There's a bang on the door and Edwards sticks his head round.

"Christmas has come early," he says, depositing a package on the bed, “and a letter too, you lucky bastard.”

Farrier feigns nonchalance until Edwards is gone. He’s the incurably nosy sort and Farrier has recognised the writing on the battered envelope. The return address on the parcel is also familiar and not from his family. They don't write to him often: his brother never does and his mother sends rather stiff, stilted enquiries about his welfare that are more duty than affection. The letter in his hand should be nothing like that.

Deciding to savour it, he opens the package first. The corners have been dented by the journey and it has already been opened and searched. Still, the contents seem mostly intact. A block of chocolate on top and a tin of cigarettes. His preferred brand too, which means someone went out looking out for them. Squashed around the edges of the tin are a pair of knitted mittens and a pair of knitted socks. He presses them to his face and imagines he can smell the faintest trace of home. Hand knitted, though expertly, he imagines Collins asking his mother to make them, guessing at the remembered size of Farrier’s feet and hands against his own. Wrapping them and sending them.

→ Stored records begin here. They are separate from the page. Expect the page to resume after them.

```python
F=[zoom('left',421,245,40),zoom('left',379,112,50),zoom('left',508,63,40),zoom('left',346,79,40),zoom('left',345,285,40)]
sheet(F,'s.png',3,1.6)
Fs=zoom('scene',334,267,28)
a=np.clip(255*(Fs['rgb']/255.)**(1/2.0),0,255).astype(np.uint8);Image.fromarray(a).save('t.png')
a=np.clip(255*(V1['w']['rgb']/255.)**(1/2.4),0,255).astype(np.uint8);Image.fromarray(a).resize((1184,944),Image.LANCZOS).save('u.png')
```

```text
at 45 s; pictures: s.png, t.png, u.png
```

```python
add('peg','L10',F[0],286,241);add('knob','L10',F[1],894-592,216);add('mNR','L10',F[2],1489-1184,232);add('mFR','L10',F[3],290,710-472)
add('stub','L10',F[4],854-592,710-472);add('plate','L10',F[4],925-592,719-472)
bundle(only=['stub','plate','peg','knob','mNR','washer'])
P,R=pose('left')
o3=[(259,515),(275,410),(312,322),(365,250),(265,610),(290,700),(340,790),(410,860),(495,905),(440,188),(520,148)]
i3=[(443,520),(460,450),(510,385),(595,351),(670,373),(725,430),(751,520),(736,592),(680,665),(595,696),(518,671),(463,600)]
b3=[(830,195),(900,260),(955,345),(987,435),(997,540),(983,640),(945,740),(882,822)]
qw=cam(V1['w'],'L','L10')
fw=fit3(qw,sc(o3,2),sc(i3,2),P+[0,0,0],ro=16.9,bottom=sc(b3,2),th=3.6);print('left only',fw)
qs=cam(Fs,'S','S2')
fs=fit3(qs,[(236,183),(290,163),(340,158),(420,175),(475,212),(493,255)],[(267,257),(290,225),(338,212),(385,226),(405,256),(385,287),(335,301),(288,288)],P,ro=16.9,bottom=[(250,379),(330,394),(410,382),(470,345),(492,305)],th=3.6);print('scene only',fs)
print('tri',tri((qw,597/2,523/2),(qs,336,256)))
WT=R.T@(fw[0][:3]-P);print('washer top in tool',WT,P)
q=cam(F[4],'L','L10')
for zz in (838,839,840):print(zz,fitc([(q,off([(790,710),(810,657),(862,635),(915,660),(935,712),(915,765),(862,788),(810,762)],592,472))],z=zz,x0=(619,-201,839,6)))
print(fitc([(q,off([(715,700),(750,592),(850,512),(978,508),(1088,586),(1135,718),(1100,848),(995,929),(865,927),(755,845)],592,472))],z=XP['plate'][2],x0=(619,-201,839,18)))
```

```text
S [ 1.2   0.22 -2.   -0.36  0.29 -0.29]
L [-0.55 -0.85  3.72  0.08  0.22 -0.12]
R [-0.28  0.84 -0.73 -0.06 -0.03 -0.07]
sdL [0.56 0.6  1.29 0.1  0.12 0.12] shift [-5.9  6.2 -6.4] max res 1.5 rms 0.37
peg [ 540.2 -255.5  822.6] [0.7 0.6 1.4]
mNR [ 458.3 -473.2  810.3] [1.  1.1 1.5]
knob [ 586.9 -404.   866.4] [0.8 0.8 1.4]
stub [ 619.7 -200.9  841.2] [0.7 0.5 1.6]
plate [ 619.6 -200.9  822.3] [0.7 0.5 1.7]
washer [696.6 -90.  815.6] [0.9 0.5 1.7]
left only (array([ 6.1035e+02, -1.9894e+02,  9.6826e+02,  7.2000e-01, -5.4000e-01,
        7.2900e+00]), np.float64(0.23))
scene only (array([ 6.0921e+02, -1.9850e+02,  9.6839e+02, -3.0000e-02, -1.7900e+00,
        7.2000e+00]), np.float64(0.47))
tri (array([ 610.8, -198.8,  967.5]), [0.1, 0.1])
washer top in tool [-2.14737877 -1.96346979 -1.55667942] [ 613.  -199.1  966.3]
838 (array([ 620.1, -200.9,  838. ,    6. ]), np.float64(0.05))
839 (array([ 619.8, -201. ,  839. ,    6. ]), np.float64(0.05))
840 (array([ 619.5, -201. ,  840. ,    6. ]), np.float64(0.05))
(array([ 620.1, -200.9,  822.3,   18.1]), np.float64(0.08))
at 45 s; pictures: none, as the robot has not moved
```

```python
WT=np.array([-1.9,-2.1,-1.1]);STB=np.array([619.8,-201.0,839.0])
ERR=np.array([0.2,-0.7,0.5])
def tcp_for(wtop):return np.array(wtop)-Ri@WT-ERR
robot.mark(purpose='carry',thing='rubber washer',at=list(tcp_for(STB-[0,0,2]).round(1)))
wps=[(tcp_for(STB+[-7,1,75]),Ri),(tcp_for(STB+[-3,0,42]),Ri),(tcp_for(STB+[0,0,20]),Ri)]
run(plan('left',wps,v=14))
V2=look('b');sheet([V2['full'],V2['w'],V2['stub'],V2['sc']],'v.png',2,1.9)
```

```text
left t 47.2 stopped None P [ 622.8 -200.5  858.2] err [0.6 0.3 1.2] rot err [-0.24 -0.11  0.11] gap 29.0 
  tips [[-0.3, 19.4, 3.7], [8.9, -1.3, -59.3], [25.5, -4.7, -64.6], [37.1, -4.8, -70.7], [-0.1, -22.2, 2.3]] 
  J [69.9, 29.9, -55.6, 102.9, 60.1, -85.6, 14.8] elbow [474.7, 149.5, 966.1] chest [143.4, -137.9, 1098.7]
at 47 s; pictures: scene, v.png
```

Going looking for the right cigarettes. Against the pain of being separated so abruptly and completely, the parcel feels like an embrace. Stretched by distance, battered and disturbed by a dozen people they may be, but these things were touched by Collins’ hands and now Farrier is holding them and it could almost, almost be like reaching out and touching him. He runs a hand over the tin, feeling the bump of embossed lettering, and wonders if Collins did the same.

For a moment, he is overwhelmed with sharp, choking homesickness the like of which he hasn’t experienced since his first nights at boarding school when he was five.

He is being morbid. It must be the cold weather. He breaks off a single piece of the chocolate and slips it into his mouth to melt across his tongue while he opens the letter. Collins’ handwriting loops across the page. ‘Merry Christmas my love’ he begins, ‘although I don’t know when you’ll get to read this with the state of the post.’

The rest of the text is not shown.